Después de las últimas decisiones judiciales en España, es muy difícil creer en la independencia del poder judicial, es complicado comprender  unas resoluciones judiciales que, utilizando una terminología suave, son manifiestamente mejorables.

El Tribunal Supremo dio luz verde a la profanación del cuerpo de Franco, revistiendo de inhumación, lo que a todas luces es una profanación, pues se realizó sin consentimiento de la familia, como así indica la propia ley. No contento con esta miserable resolución, ese mismo Tribunal Supremo, rebajó las condenas a los agresores de Guardias Civiles en la localidad Navarra de Alsasua y por último, no vio indicios de rebelión en la intentona golpista del uno de octubre de hace dos años, donde el cabecilla de la trama y máximo responsable, Oriol Junqueras fue condenado a 13 años de prisión. Se me antoja una pena muy laxa, para un delito tan grave como es intentar romper España, desde las propias instituciones, y sobre todo, si es comparada con los 14 años a los que fueron condenados los que entraron en la librería Blanquerna al grito de Cataluña es España.

Definitivamente, la justicia en España ha perdido toda credibilidad, si es que alguna la tuvo, desde que los políticos decidieran meter sus sucias garras en la elección de miembros del Poder Judicial. Es curioso y es materia de reflexión, como lo que conocemos como los grandes partidos de este país, por muchas diferencias estéticas que escenifiquen, a la hora de repartirse los miembros que deben formar parte del poder judicial, tardan muy poco en ponerse de acuerdo y es escandaloso, como en la sentencia que afecta al "proceso", primo la búsqueda de la unanimidad entre los jueces, antes que posiblemente el de hacer justicia. Deben pensar que de esta manera, apoyándose en un corporativismo mal entendido, tapan sus propias vergüenzas y miserias. Lo cierto es que nunca creí en la justicia, ni antes ni ahora, y mucho menos pensé que fuera "ciega", sobre todo con jueces y fiscales cuya adscripción política conocemos, jueces y fiscales de ida y vuelta, hoy aquí y mañana sirviendo al partido que tanto me ayudo en mi carrera, y otra vez vuelta a la judicatura cuando convenga, para seguir sirviendo a mi "amo" allí donde más necesario sea mi presencia.

Otra de las instituciones, en otro tiempo respetables, es la iglesia católica en general y muy particularmente, la iglesia católica española, incapaz de defender la dignidad de uno de sus "hijos más fieles", mirando a otro lado mientras se autorizaba la profanación de su cuerpo 43 años después de muerto a la vez que se procedía al  secuestro la Basílica del Valle de los caídos y se impedía el culto en la misma. Lo cierto, es que sería más propio hablar de Jerarquía eclesiástica que de iglesia, pues iglesia, mas que le pese a su casta dirigente, somos todos.

Tanto la justicia como la jerarquía eclesiástica han perdido todo respeto y toda dignidad.  No tengo la menor duda, de que sus actos tendrán consecuencias y un alto precio que pagar. Se han hecho a sí mismas un daño irreparable y su descredito es alarmante.
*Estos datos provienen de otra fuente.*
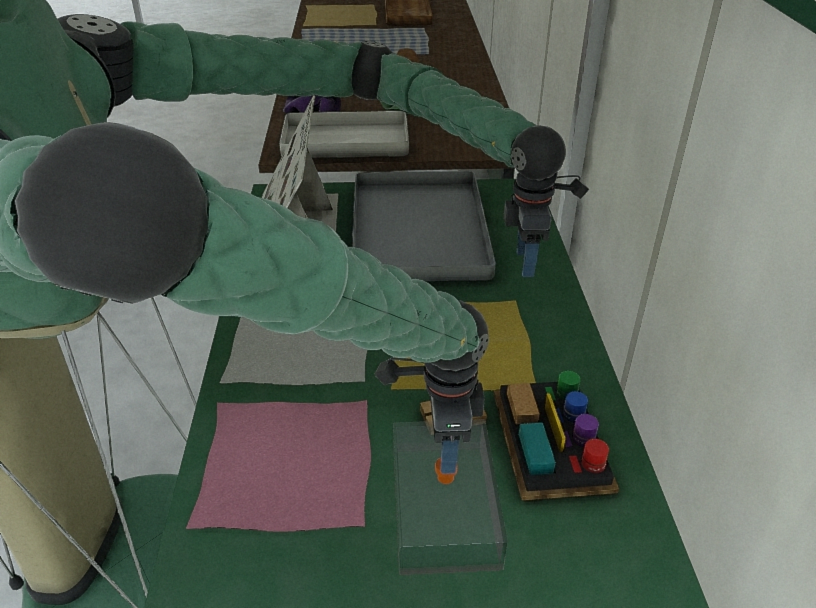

Es también hora de señalar culpables, unos por acción y otros por omisión, a la iglesia y el poder judicial, se le debe sumar políticos irresponsables, tanto populares como socialistas que han sido la correa de transmisión de determinadas decisiones judiciales incomprensibles. Sea lo que fuera, Junquera y su cuadrilla, tomaran el turrón en casa, en una nueva tomadura de pelo al pueblo español.